The districts with their elected councils have always played an important role in Amsterdam politics, but since the elections of 19 March 2014 their powers have been curtailed (I’m simplifying; here’s an explanation in Dutch). One may ask what point there is in having districts if their role is largely reduced to implementing policies set by the city government. And would people still be interested in what they do?
To find out more, I looked up the names of almost 500 local politicians and counted how often they’re mentioned at the websites of the most important local media, newspaper het Parool and TV station AT5. The results are shown below:
Unsurprisingly, there were many mentions of local politicians during election month March 2014. Further, especially at AT5, there’s been a peak in mentions of district politicians in October 2010. This is probably related to their eager coverage of the so-called MuzyQ affair in the Oost district.
But the relevant question is of course: what happened after March 2014. At het Parool, mentions of district politicians declined. At AT5, the pattern is less clear-cut.
The chart below shows articles mentioning district politicians as a percentage of all articles mentioning local politicians.
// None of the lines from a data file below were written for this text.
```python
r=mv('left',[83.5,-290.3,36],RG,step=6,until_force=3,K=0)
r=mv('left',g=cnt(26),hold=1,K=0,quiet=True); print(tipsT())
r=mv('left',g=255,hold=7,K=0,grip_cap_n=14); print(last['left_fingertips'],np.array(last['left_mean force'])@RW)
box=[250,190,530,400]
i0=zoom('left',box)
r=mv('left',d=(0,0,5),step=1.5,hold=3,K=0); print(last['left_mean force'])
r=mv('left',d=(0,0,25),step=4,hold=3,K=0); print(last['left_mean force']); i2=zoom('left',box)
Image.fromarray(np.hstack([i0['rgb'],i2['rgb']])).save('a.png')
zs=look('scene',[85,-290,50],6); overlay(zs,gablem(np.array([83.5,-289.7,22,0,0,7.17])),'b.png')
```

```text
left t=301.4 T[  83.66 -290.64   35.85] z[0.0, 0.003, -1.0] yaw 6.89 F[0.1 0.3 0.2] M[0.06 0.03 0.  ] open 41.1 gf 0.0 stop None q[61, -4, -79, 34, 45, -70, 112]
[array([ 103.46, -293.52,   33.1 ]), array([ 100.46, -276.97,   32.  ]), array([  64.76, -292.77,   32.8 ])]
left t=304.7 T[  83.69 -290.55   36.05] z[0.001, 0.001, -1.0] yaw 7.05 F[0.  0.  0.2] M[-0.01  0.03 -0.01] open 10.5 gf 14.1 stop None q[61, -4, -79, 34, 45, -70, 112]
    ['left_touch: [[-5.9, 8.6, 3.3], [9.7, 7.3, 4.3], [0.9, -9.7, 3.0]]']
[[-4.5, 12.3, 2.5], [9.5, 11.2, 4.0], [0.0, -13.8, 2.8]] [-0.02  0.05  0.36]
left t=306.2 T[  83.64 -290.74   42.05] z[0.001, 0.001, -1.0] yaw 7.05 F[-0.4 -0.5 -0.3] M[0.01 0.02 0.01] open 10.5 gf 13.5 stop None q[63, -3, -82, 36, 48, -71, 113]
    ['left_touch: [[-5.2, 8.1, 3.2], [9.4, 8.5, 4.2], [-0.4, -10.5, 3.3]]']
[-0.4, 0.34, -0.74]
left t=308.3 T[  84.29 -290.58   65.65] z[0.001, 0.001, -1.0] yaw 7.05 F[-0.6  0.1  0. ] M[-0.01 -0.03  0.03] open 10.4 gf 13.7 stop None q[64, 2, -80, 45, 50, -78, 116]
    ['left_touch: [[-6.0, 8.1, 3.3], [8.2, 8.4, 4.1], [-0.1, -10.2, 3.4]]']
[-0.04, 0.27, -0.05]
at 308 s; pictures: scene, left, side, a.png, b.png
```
The graph shows the three-month moving average. This has the advantage of showing the trend more clearly, but the consequence is that there’s a lag before effects fully manifest themselves. This can be seen clearly for het Parool: in the graph, the effect of the elections extends until May, but in reality it wore off quicker (cf. the top chart).
As the chart shows, AT5’s coverage of district politics has been declining for years. It’s difficult to say whether the changes in the administrative system as of March 2014 have had a separate effect on AT5’s coverage.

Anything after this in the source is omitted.